For his part, Daley, 66, has blamed the media for focusing on the negative rather than the good works he’s done for the city. He launched his own YouTube channel last month to promote the city, unfiltered by the media.

“In Chicago, the press has to find always negative things. That’s how it is,” Daley told Tutu, a Nobel Peace Prize laureate.

Tutu stepped in as reporters pressed the mayor about taking flights on the corporate jet of Educap, a nonprofit company being investigated by the IRS and Congress. The mayor said he accepted flights “once or twice.”

City Hall is getting more unwanted attention at the trial of Al Sanchez, a Daley loyalist. The former streets and sanitation commissioner is charged with trying to hide the fact that city jobs were given only to political workers, including those belonging to his Hispanic Democratic Organization.

A 1993 letter put into evidence at Sanchez’s trial said the organization’s “main purpose” was to keep Daley in office, according to news coverage of the trial. Daley, who was first elected in 1989, has not been charged with any wrongdoing.

Corruption scandals are nothing new for Chicago. Daley’s former patronage chief is already in prison for a 2006 fraud conviction, and political patronage was rampant in the 21 years Daley’s late father, Richard J. Daley, served as mayor.

“We already have the image of being corrupt and being a machine politics city, so that this is just confirmation that all that’s true, which everybody already knew, even New Yorkers,” said University of Illinois at Chicago political science professor Dick Simpson, a former alderman.

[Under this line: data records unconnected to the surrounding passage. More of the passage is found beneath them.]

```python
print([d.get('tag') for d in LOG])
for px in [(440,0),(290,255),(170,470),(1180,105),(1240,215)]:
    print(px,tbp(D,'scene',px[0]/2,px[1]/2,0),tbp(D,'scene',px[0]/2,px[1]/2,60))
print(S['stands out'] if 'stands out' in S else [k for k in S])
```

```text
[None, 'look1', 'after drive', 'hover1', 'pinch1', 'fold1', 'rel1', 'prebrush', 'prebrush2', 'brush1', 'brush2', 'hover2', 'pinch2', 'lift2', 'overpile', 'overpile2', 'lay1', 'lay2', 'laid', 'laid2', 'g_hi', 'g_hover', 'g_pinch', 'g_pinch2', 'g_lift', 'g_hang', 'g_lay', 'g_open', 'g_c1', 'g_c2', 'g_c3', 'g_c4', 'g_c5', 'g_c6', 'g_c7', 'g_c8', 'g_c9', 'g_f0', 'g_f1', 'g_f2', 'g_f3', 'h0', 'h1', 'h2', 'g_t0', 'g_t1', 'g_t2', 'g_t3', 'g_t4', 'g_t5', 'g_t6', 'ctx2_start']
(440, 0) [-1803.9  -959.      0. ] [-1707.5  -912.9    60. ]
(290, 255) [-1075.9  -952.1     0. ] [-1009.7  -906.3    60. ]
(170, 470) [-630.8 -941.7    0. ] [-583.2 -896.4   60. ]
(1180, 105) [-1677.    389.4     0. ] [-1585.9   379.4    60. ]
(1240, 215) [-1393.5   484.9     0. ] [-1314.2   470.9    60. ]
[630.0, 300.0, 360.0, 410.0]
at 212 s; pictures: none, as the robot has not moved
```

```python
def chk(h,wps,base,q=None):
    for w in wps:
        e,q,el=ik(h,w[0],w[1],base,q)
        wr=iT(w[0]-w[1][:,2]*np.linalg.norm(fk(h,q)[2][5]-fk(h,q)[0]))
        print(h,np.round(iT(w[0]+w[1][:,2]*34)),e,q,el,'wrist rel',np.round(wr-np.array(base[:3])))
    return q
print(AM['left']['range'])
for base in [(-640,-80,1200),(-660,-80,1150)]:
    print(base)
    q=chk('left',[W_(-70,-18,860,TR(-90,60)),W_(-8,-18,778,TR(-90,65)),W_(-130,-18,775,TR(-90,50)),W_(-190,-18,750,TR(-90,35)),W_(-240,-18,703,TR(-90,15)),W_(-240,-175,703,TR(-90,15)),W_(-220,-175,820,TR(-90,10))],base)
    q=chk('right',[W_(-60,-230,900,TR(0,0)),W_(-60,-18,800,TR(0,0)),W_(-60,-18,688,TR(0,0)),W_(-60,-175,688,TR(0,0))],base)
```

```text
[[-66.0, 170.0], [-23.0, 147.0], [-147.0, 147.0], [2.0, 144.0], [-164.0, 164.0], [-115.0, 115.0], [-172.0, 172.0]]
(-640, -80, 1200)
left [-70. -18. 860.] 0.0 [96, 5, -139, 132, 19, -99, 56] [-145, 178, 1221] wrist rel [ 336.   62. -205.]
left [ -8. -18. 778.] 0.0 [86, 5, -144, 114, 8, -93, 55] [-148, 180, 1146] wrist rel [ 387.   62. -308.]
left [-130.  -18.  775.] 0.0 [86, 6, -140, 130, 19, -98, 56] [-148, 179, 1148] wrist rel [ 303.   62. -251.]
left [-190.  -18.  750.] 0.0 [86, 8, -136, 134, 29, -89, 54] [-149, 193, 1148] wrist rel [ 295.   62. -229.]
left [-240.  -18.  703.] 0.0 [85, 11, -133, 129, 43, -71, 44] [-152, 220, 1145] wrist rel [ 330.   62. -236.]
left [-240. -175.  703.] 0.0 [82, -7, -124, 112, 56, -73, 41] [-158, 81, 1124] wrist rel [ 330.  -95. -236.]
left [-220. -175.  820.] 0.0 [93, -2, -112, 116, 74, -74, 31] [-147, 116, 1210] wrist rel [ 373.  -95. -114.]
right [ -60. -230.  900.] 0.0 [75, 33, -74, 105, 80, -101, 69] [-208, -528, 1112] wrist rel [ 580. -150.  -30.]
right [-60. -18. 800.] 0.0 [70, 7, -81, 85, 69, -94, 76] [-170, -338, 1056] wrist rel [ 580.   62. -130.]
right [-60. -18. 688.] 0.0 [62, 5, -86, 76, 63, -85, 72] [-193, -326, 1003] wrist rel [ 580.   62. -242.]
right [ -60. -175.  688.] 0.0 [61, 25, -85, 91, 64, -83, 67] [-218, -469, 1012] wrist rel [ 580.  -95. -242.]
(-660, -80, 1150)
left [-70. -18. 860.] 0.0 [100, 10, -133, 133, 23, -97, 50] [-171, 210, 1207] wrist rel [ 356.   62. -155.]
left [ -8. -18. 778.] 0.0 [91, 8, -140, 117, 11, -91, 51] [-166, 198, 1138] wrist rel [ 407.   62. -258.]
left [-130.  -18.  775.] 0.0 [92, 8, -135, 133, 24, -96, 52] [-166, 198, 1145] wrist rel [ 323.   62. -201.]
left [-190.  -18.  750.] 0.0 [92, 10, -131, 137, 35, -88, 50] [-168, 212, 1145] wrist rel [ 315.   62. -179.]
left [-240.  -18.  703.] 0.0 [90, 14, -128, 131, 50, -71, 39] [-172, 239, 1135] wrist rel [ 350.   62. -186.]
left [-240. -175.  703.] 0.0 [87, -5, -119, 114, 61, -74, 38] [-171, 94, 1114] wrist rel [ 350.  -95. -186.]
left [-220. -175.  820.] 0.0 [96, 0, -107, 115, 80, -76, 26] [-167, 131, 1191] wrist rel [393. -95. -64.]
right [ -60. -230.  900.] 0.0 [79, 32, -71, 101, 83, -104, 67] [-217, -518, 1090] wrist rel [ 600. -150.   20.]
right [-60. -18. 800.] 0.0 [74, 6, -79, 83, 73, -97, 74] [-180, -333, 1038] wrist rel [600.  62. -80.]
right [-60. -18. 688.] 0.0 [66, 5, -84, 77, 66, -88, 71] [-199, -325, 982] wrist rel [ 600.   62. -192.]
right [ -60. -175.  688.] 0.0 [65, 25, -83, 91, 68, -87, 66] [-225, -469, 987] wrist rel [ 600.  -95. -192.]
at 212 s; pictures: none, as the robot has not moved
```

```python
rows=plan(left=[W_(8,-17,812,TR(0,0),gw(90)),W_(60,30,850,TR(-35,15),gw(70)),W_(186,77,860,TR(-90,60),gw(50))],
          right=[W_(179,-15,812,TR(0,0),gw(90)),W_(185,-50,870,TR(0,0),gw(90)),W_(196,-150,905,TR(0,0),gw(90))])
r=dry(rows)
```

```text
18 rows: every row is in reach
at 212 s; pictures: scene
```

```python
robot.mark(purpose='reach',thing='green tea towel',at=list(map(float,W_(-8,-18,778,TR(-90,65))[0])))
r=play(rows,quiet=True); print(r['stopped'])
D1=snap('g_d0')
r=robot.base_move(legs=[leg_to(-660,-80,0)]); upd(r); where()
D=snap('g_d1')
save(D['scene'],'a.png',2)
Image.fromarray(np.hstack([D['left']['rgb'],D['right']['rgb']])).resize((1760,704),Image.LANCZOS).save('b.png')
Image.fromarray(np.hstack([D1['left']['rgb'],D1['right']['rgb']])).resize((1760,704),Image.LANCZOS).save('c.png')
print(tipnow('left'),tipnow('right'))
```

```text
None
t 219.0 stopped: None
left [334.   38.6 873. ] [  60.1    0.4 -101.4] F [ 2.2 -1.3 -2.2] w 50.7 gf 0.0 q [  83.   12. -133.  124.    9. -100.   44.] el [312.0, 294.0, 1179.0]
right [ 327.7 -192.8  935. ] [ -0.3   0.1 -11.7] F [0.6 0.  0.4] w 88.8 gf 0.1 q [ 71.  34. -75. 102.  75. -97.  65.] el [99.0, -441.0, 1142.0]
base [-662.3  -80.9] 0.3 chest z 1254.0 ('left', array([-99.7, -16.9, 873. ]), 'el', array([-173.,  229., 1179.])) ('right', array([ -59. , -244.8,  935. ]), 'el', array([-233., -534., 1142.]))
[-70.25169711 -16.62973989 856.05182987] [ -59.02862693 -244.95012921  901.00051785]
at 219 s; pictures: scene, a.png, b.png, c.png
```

Until there is evidence that directly links Daley to illegal political patronage, City Hall scandals like this will continue to roll off of him, Simpson said.

“It’s like a bad storm passing because tomorrow everybody’s attention will be on something else,” he said.

But Daley’s problems extend beyond his political image. Street violence is claiming the lives of Chicago Public School students; 28 of them have been killed so far this academic year, already two more than the number slain last year.

The uptick in violent crime is just one of the knocks against the police chief Daley brought to clean up a department embarrassed by a string of brutality cases.

Daley and police Superintendent Jody Weis also have had to try to explain how a a 14-year-old boy was able to pose as an officer for hours in January, assisting in an arrest and even driving a squad car. And Weis got a stinging rebuke from a federal judge last week for initially defying a court order to release a list of names of officers with repeat complaints from civilians.

Daley has continued to support Weis publicly.

Like other cities, Chicago is swamped with budget troubles; it’s facing a deficit that officials say could be $200 million next year. The budget aldermen approved for this year already included layoffs, new fees and taxes and leasing city assets to raise money.

The city’s tough financial times risk dampening local support for the city’s Olympic bid.

“People are going to be asking whether we can really afford to host the Olympics,” said Chicago Alderman Joe Moore.

The International Olympic Committee will be in town for a site visit next month before picking a host for the 2016 games in October. Chicago is a finalist along with Tokyo, Madrid and Rio de Janeiro.

The city’s prospects for success came into question after a recent leadership change at the U.S. Olympic Committee. The USOC’s chief executive was ousted in a surprise management shakeup, and the IOC likes stability.

But Lori Healy, president of the Chicago 2016 organizing committee and Daley’s former chief of staff, said changes at the USOC should have no impact on the bid.

“Everything’s relative, and I think Chicago is an incredibly stable town from a long term perspective. You’re not mayor for 20 years because you’re doing things wrong,” she said.